Le succès d’une collaboration requiert l’engagement de toutes et tous
Les entreprises et leurs collaboratrices et collaborateurs forment une équipe dans laquelle les deux parties ont leur rôle à jouer. Les employeurs créent des structures et des possibilités, tandis que les employées et employés apportent leur engagement et contribuent à une culture et à des performances positives. «Lorsque la collaboration ne fonctionne plus, il faut introduire des changements, qui, dans l’idéal, doivent être désirables et réalisables pour toutes les parties.» Les impératifs pour un environnement de travail satisfaisant varient d’une entreprise et d’un secteur d’activité à l’autre.
Dans les emplois de bureau, les mesures d’optimisation (home office, partage du travail ou horaires de travail flexibles) sont globalement plus simples à mettre en œuvre que dans d’autres secteurs. Mais attention, Dominic Trösch le souligne: «Le travail flexible n’est pas forcément la solution miracle pour toutes et tous. Dans l’idéal, les modalités de travail doivent être négociées individuellement, et régulièrement contrôlées et réajustées en fonction des besoins réciproques.»
Conseils pour un soutien mutuel entre personnes salariées et entreprise
Les recommandations suivantes peuvent aider à créer une atmosphère de travail favorable et à renforcer la santé mentale dans les entreprises:
- Créer une culture ouverte, basée sur la confiance, la sincérité et la tolérance. Dans ce contexte, les collaboratrices et collaborateurs et les personnes exerçant des fonctions dirigeantes peuvent évoquer librement et sans attendre leurs besoins et leurs problèmes, pour chercher ensemble des solutions.

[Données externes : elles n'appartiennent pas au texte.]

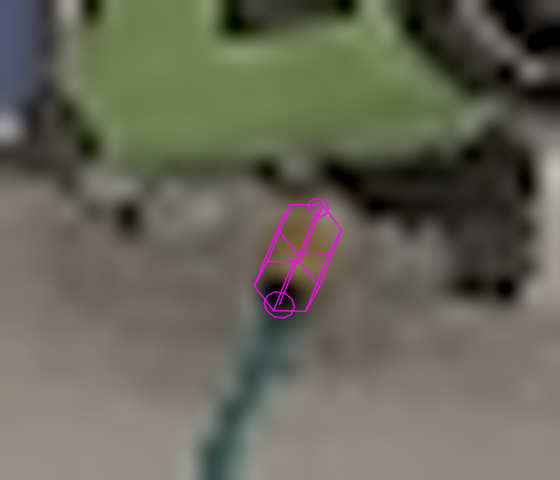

- La motivation est plus efficace que la pression. Une pression trop forte engendre du stress, lequel nuit à la santé psychique. Les personnes exerçant des fonctions dirigeantes doivent faire preuve de compréhension, tout en communiquant clairement leurs attentes.
- Prévenir plutôt que guérir, pour ne pas laisser le stress naître et s’installer.
- Intégrer activement des pauses au cours de la journée – elles peuvent même être instituées dans les plannings de travail.
- Faire des pauses en extérieur ou pratiquer des activités bénéfiques. Éteindre si possible complètement les smartphones.
Bienveillance et soutien à l’égard des jeunes
Souvent, les problèmes psychiques se manifestent dès l’enfance ou l’adolescence. Indépendamment de cela, la période de la puberté est particulièrement délicate pour de nombreux parents et adolescentes ou adolescents. Les jeunes doivent faire face à des bouleversements physiologiques tout en faisant leurs premiers pas dans la vie professionnelle ou en entamant leurs études. Des étapes cruciales, au cours desquelles il importe de soutenir les jeunes personnes employées ou en apprentissage et d’être là pour elles.
«Le travail de sensibilisation, comme nous le pratiquons dans nos ateliers pour les apprenties et apprentis et leurs responsables, joue un rôle très utile en matière de prévention. Plus globalement, il faut toujours garder à l’esprit que l’être humain n’est pas une machine, et que la vie est faite de hauts et de bas. Et gérer ces réalités, cela s’apprend», affirme Dominic Trösch. «Les jeunes, en particulier, traversent une phase de bouleversement. Un accompagnement étroit et empathique leur permet de mieux surmonter cette période.» Les formatrices et formateurs doivent disposer eux-mêmes de la formation adéquate, ainsi que du temps nécessaire pour un accompagnement efficace. Le travail sur le relationnel est déterminant pour la qualité d’une collaboration. Il est donc extrêmement important pour les jeunes d’avoir une interlocutrice ou un interlocuteur privilégié. Il importe par ailleurs d’établir des règles claires, concernant notamment l’utilisation des smartphones au travail. Cela permet de prévenir bien des conflits.